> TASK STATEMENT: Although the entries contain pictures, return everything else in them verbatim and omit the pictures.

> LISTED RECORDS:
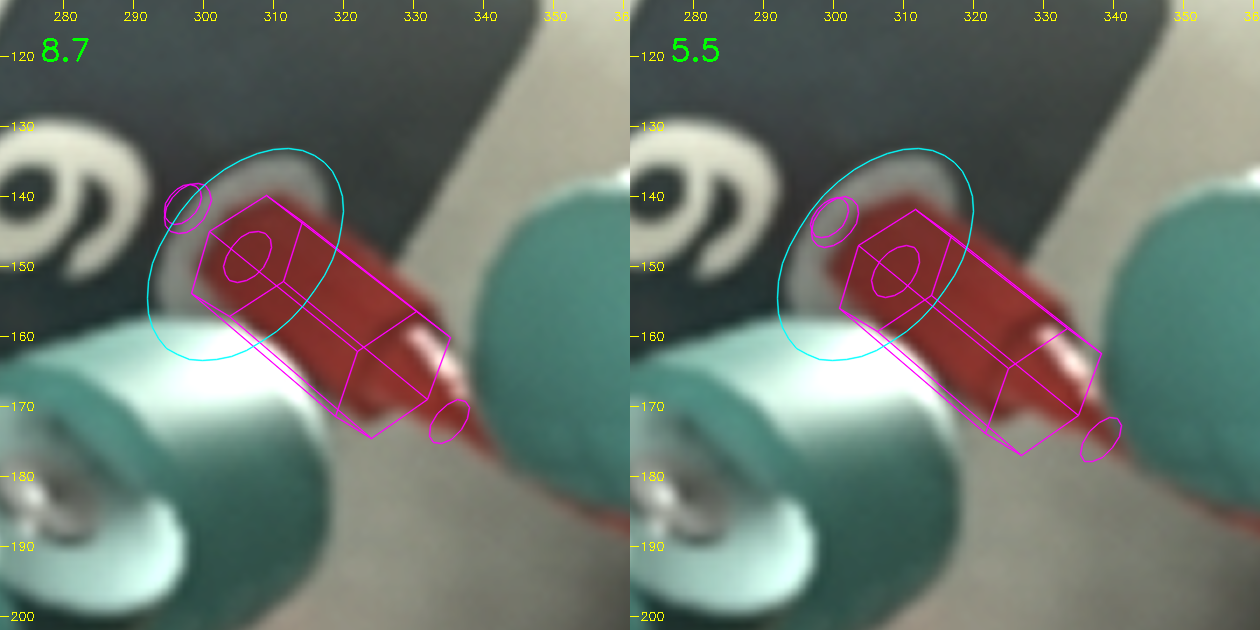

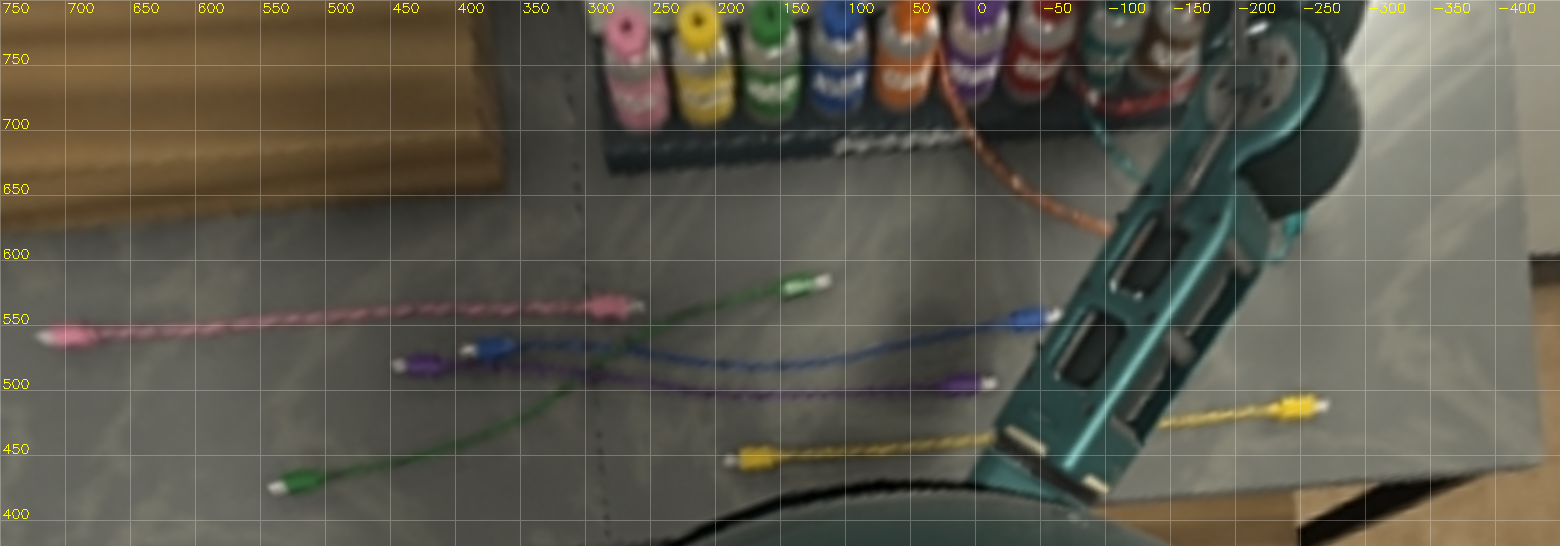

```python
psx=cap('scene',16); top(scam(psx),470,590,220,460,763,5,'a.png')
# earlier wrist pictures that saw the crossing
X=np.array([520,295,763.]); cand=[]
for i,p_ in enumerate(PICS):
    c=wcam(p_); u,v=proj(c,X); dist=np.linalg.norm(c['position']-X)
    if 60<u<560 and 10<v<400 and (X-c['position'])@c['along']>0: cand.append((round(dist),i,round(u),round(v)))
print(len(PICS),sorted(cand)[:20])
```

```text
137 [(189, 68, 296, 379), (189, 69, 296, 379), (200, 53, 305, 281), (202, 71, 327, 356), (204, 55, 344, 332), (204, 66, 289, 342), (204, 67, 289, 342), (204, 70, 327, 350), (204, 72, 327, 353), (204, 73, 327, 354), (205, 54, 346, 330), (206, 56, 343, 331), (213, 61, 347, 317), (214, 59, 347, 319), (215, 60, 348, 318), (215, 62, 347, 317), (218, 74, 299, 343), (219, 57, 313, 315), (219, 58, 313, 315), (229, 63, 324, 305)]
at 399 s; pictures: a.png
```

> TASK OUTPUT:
```python
psx=cap('scene',16); top(scam(psx),470,590,220,460,763,5,'a.png')
# earlier wrist pictures that saw the crossing
X=np.array([520,295,763.]); cand=[]
for i,p_ in enumerate(PICS):
    c=wcam(p_); u,v=proj(c,X); dist=np.linalg.norm(c['position']-X)
    if 60<u<560 and 10<v<400 and (X-c['position'])@c['along']>0: cand.append((round(dist),i,round(u),round(v)))
print(len(PICS),sorted(cand)[:20])
```

```text
137 [(189, 68, 296, 379), (189, 69, 296, 379), (200, 53, 305, 281), (202, 71, 327, 356), (204, 55, 344, 332), (204, 66, 289, 342), (204, 67, 289, 342), (204, 70, 327, 350), (204, 72, 327, 353), (204, 73, 327, 354), (205, 54, 346, 330), (206, 56, 343, 331), (213, 61, 347, 317), (214, 59, 347, 319), (215, 60, 348, 318), (215, 62, 347, 317), (218, 74, 299, 343), (219, 57, 313, 315), (219, 58, 313, 315), (229, 63, 324, 305)]
at 399 s; pictures: a.png
```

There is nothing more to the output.